Esta é a primeira vez que bancos comerciais globais adotam políticas que excluem o financiamento de atividades extrativistas na floresta amazônica. Esses compromissos representam o fim das atuais grandes fontes de financiamento ao comércio de petróleo na Amazônia, uma vez que esses três bancos foram responsáveis ​​conjuntamente por mais de 50% dos financiamentos concedidos na última década.

Esses compromissos vêm em resposta direta à divulgação de um relatório, em agosto de 2020, pelas organizações Stand.earth e Amazon Watch, que expõe como os bancos europeus financiaram o comércio de $10 bilhões de dólares em petróleo da região das Bacias Sagradas da Amazônia aos EUA. O relatório critica os bancos por adotarem medidas contraditórias ao promoverem compromissos de sustentabilidade corporativa, ao mesmo tempo em que comercializa o petróleo da Amazônia, que contribui para a mudança climática e tem impactos diretos sobre os povos indígenas. Em 27 de novembro de 2020, um derramamento de óleo no rio Shiripuno impactou várias comunidades indígenas Waorani, chegando em regiões onde vivem povos indígenas em isolamento voluntário.

Quase todos os 19 bancos identificados no relatório como negociadores do petróleo da Amazônia também são membros da iniciativa “Great Reset” do Fórum Econômico Mundial (WEF). Dados os objetivos declarados desta iniciativa e o momento da reunião da Agenda do WEF 2021 nesta semana, é fundamental que as lideranças do Fórum incentivem os membros a priorizar a exclusão do financiamento para extração de petróleo e comércio em indústrias extrativas, prejudicando a integridade das florestas primárias na Amazônia e colocando em risco a vida dos povos indígenas.

“A decisão desses bancos de suspender os subsídios ao comércio do petróleo da Amazônia em nossos territórios é um marco importante em nosso esforço para proteger nossas terras, nossa vida e nossas culturas. Por muito tempo, a indústria do petróleo devastou nossos povos, violou nossos direitos, derrubou nossas florestas, tomou nossas terras e criou o caos climático, o que está levando ao colapso da Amazônia. Os bancos que financiam essa destruição são cúmplices do que é uma ameaça genocida para nós e um risco à existência da humanidade e do nosso planeta. Fazemos um apelo a todos os demais bancos para que parem de financiar a extração e o comércio do petróleo na Amazônia e, em vez disso, invistam em alternativas econômicas sustentáveis para nossos países e comunidades”, disse Marlon Vargas, presidente da CONFENIAE (Confederação das Nacionalidades Indígenas da Amazônia Equatoriana).

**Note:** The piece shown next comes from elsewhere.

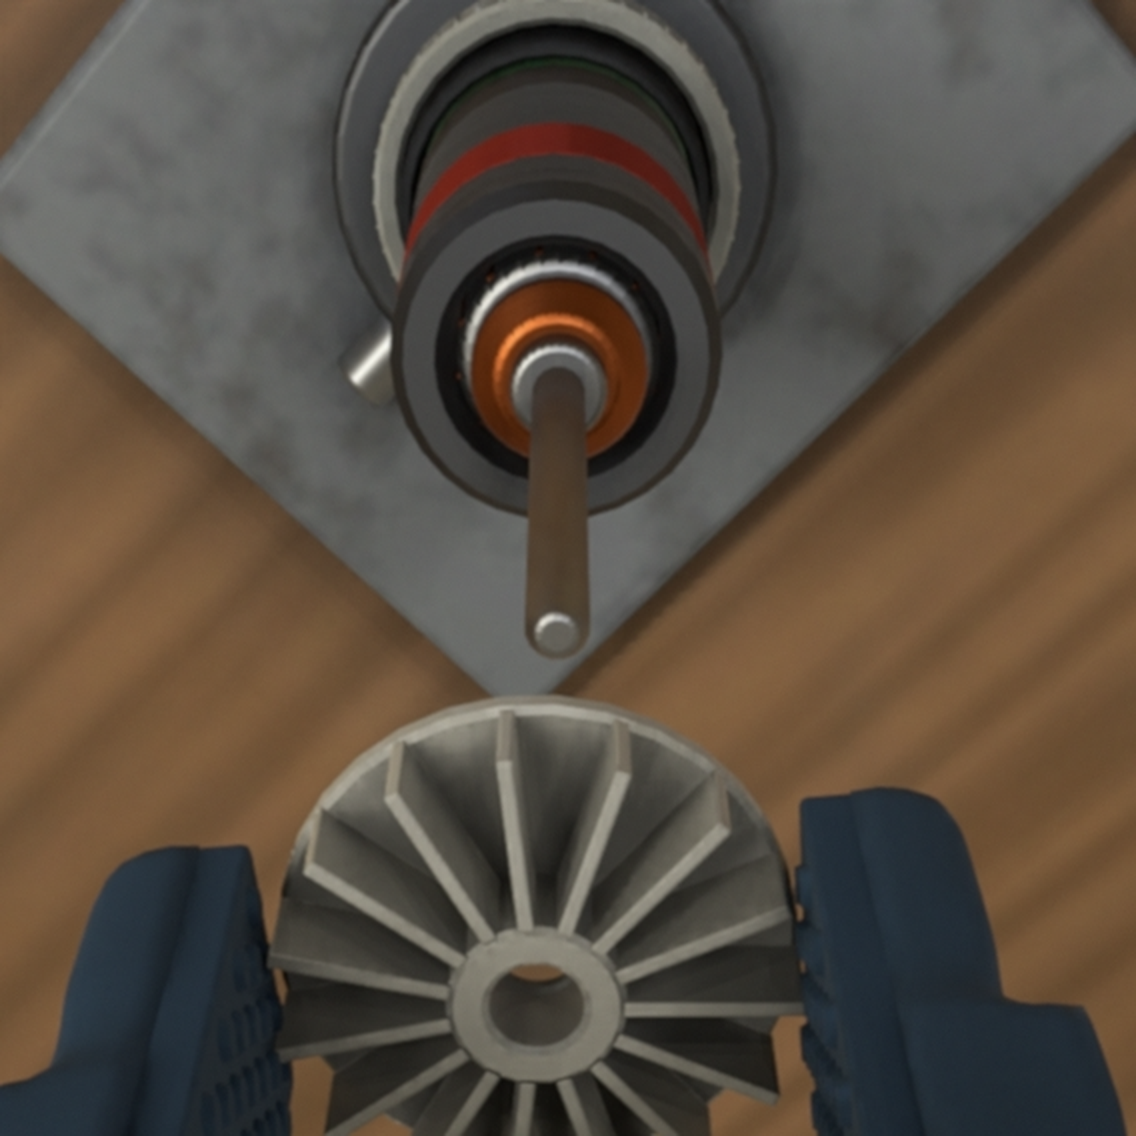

“Esses compromissos são um grande progresso e sinalizam que a comunidade financeira está começando a lidar com as violações dos direitos humanos e as ameaças à biodiversidade global e à estabilidade climática decorrentes da prospecção de petróleo na Amazônia. Em última análise, esses e outros bancos que investem na cadeia de abastecimento de petróleo da Amazônia precisam cumprir suas promessas climáticas, cessando a comercialização e o financiamento de todas as operações petrolíferas na Amazônia, até que os governos da região se comprometam a não realizar nenhuma nova expansão e apresentem planos para diminuição das operações atuais, de acordo com as metas climáticas do Acordo de Paris”, disse Tzeporah Berman, Diretora de Programas Internacionais da Stand.earth.

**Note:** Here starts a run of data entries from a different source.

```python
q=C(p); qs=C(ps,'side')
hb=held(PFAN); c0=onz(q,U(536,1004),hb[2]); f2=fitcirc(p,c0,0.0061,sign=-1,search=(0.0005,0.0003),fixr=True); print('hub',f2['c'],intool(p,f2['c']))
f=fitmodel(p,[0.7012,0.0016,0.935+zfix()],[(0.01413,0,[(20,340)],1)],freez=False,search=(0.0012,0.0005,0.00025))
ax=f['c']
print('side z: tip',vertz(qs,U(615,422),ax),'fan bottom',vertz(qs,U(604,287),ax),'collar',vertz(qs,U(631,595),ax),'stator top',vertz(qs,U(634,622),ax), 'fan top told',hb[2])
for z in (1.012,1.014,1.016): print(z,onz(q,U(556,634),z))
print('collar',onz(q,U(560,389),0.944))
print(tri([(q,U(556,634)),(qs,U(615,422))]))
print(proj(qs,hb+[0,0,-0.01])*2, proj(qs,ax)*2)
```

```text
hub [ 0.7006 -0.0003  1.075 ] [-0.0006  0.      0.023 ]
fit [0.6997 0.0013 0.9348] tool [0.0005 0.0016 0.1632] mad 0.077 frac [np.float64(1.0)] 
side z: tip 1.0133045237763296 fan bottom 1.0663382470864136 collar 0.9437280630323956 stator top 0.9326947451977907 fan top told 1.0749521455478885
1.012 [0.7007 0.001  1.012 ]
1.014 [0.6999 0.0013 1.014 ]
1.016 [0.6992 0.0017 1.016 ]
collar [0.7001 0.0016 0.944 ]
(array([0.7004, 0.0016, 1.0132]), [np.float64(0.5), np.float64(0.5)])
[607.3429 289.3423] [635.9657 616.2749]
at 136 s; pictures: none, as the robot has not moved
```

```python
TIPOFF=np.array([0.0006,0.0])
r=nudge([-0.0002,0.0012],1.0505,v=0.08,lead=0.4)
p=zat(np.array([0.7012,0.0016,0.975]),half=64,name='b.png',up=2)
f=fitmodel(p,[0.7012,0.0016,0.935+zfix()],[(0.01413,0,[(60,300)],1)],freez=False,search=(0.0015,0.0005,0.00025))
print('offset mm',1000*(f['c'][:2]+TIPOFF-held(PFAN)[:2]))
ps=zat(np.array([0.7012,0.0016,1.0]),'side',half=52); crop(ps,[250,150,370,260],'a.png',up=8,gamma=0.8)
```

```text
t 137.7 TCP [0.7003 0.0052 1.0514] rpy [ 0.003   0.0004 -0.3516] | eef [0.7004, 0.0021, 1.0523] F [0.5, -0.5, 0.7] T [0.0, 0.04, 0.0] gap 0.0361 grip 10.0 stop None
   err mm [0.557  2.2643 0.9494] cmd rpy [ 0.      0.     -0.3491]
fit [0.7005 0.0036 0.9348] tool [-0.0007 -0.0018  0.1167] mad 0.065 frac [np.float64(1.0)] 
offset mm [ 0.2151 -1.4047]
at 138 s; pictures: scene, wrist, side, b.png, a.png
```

“À medida que as mudanças climáticas se intensificam, esses compromissos mostram uma preocupação crescente das instituições financeiras globais com o risco a sua reputação decorrente do seu subsídio ao comércio do petróleo amazônico. Os bancos citados em nosso relatório receberam sérias acusações de critérios duplos ao firmar compromissos em relação a questões climáticas, enquanto continuam a financiar o comércio do petróleo da Amazônia. Esses novos compromissos são o primeiro passo para causar um impacto significativo e duradouro na proteção da floresta amazônica e no respeito aos direitos indígenas na região”, disse Moira Birss, Diretora de Clima e Finanças da Amazon Watch.

“É um primeiro e grande passo, uma esperança sustentada para uma ação de grandes bancos europeus que deixaram de financiar o extrativismo e os combustíveis fósseis na Amazônia equatoriana. É também um grande endosso da nossa lei de origem que está escrita na selva amazônica mãe: os recursos naturais são sagrados, eles têm uma função em todo o ecossistema da maior floresta do planeta, é o sangue, são as juntas e os ossos, é a vida dos povos indígenas e nacionalidades e de todos os seres vivos que nela habitam. Por fim, pedimos a todos os bancos e as empresas do mundo que sigam esse exemplo, mas também que o tornem realidade em todos os países que estão na Bacia Amazônica”, afirma José Gregório Díaz Mirabal, Coordenador Geral das Organizações Indígenas da Bacia Amazônica (COICA).

“Este tem sido um longo caminho de resistência, de defesa da Amazônia. É importante que os bancos deixem de apoiar negócios que violam os direitos humanos, que cometem genocídio e etnocídio contra os povos indígenas, que violam os direitos das mulheres, que afetam os territórios que dão vida ao planeta. Os bancos devem gerar uma consciência global para que este mundo seja salvo. As empresas que investem em combustíveis fósseis devem iniciar uma transição profunda rumo à vida no planeta, ao cuidado com a nossa Amazônia, a ver que injustiças são cometidas há centenas de anos, e que nós estamos aqui, lutando, resistindo e dizendo que mudanças podem ser feitas, que podemos viver sem destruir a vida no planeta Terra e o futuro das gerações futuras. É preciso que outros bancos sigam esse exemplo ", disse Patricia Gualinga, Coordenadora do Coletivo Mulheres Amazônicas.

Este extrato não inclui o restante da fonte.